Defesa pouco citará a lei
O
advogado João Zanforlin, que defenderá a Portuguesa amanhã no Superior
Tribunal de Justiça Desportiva, alegará que a Lusa não agiu de má-fé e
nem poderia ter se beneficiado com a escalação de Héverton devido a
qualidade técnica do jogador. Além disso, a defesa ressaltará o pouco
tempo que o jogador ficou em campo, apenas 13 minutos.
Zanforlin
vai colocar em dúvida se o jogador deveria ter cumprido suspensão no
jogo com o Grêmio, uma vez que o julgamento aconteceu na sexta-feira
anterior à rodada.
Polêmica Tartá e Duque de Caxias
Em
2010, o STJD absolveu Leandro Chaves do Duque de Caxias por entender
que o clube não teve dolo ao escalá-lo em situação irregular. O caso é
bastante diferente dos atuais porque envolve a transferência de cartões
que este mesmo jogador acumulou no clube anterior antes de ser
transferido em meio à competição para o Duque de Caxias. Na época havia
uma omissão do regulamento que não deixava esclarecida a questão da
transferência de cartões para gerar suspensão automática.
Quando o
jogador em questão chegou ao Duque de Caxias e tomou o primeiro amarelo,
na verdade era o segundo. No momento em que tomou o segundo ele já
estava suspenso porque na prática era o terceiro, mas o clube não tinha
conhecimento. Leandro levou o terceiro amarelo e não jogou porque aí sim
o Duque de Caxias imaginava que ele estaria suspenso e a situação
repetiu-se em efeito cascata até o fim do campeonato.
O Duque de
Caxias foi denunciado por supostamente estar errado, mas no julgamento
foi verificada uma falha no regulamento que posteriormente acabou
corrigida e desde então não há margem para dúvidas sobre o tema. Em
todos os casos similares os clubes foram considerados culpados pelo STJD
já que foi corrigida uma falha na lei.
Na ocasião, a situação do
Caxias provocou uma dúvida na opinião pública já que Tartá do Fluminense
levou dois amarelos quando jogava pelo Atlético Paranaense e quando
voltou ao Flu acumulou os cartões. Assim que Tartá levou o primeiro
amarelo no Flu, o terceiro na competição nacional, o Tricolor
considerou, de maneira acertada, o jogador suspenso. Depois disso, Tartá
levou mais dois amarelos e pela absolvição do Caxias, muitos se
confundiram e acreditaram que o jogador tricolor jogou suspenso pelo
Fluminense e o clube deveria perder os pontos e o título brasileiro. A
absolvição do Caxias por uma falha na lei não mudou a lei, apenas
significou que o Duque de Caxias foi absolvido de um erro cometido.

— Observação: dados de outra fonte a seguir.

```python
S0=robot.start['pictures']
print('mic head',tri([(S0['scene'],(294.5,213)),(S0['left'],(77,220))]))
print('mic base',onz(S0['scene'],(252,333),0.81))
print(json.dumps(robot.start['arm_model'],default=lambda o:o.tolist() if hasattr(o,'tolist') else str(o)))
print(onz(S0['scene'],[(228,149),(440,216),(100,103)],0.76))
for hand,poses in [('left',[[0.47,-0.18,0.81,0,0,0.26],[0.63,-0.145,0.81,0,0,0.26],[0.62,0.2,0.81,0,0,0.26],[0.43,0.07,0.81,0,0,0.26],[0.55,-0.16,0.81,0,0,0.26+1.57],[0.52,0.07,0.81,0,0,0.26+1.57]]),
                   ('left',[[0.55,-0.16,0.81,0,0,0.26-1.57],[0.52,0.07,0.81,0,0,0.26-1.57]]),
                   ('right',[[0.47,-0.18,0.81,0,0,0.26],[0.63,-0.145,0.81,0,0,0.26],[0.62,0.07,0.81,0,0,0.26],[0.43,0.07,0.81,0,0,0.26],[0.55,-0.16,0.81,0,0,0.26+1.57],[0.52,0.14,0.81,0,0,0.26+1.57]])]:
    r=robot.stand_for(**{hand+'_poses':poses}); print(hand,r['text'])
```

Desta forma, Tartá jogou pelo Fluminense de forma regular.
Lusa e Fla no STJD
Irregularidades
Na
terça, a CBF notou duas irregularidades na última rodada do Brasileiro,
realizada dois dias antes. A Lusa não poderia ter utilizado Héverton
contra o Grêmio e o Flamengo não poderia ter utilizado André Santos
diante do Cruzeiro.
Consequências
Héverton foi julgado na
sexta-feira anterior ao jogo e ainda tinha um jogo de suspensão a
cumprir, enquanto André Santos foi expulso na final da Copa do Brasil e
deveria cumprir no Brasileiro. Os dois clubes podem perder quatro
pontos. A Lusa cairia.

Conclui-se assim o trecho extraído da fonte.